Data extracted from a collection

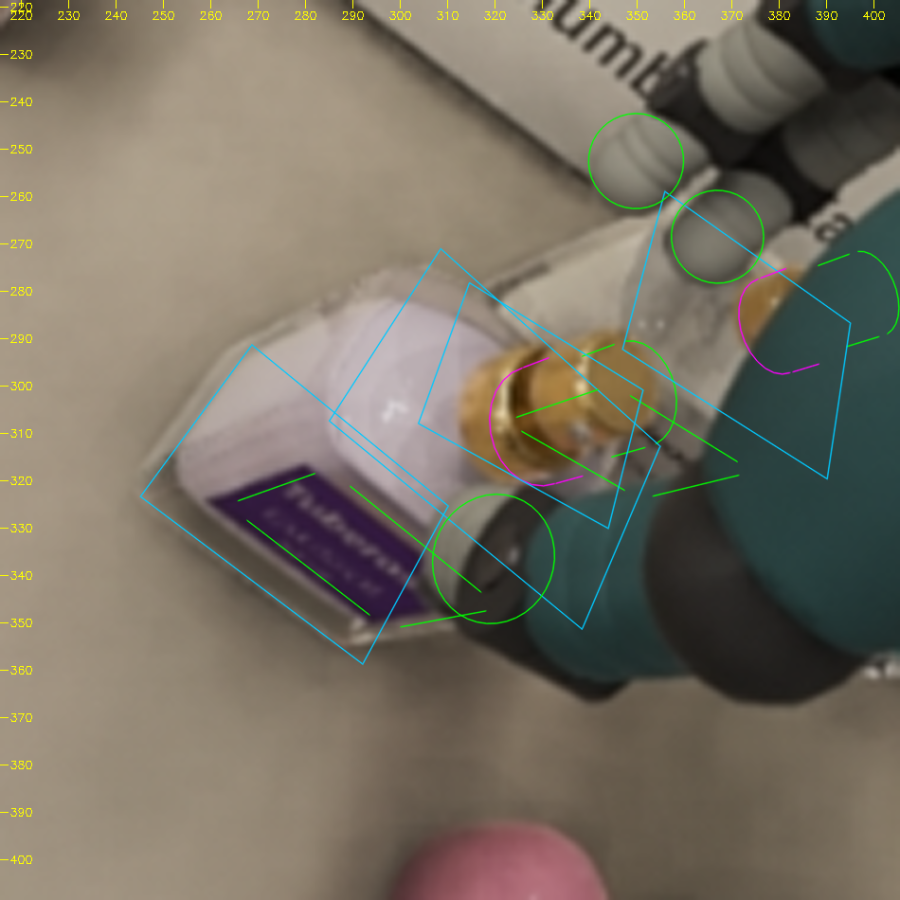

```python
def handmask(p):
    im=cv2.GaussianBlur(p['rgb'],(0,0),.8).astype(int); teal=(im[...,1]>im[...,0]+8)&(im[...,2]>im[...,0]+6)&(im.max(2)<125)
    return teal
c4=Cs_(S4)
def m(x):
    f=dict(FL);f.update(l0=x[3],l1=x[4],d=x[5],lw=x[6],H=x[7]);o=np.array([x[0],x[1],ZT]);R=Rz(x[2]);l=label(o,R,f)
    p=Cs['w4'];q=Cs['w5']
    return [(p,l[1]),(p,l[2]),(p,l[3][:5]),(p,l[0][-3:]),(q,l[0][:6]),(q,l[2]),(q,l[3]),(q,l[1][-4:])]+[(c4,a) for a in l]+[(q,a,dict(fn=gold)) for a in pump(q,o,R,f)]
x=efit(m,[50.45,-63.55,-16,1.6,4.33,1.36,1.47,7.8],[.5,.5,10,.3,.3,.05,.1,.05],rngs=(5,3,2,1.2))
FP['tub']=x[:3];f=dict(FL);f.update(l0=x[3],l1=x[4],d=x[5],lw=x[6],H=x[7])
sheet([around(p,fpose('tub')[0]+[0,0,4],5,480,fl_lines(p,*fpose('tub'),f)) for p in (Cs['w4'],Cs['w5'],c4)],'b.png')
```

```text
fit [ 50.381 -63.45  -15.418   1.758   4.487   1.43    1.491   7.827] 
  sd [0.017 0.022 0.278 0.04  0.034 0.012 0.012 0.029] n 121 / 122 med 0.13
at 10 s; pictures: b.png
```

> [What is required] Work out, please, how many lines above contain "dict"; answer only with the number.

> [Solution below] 3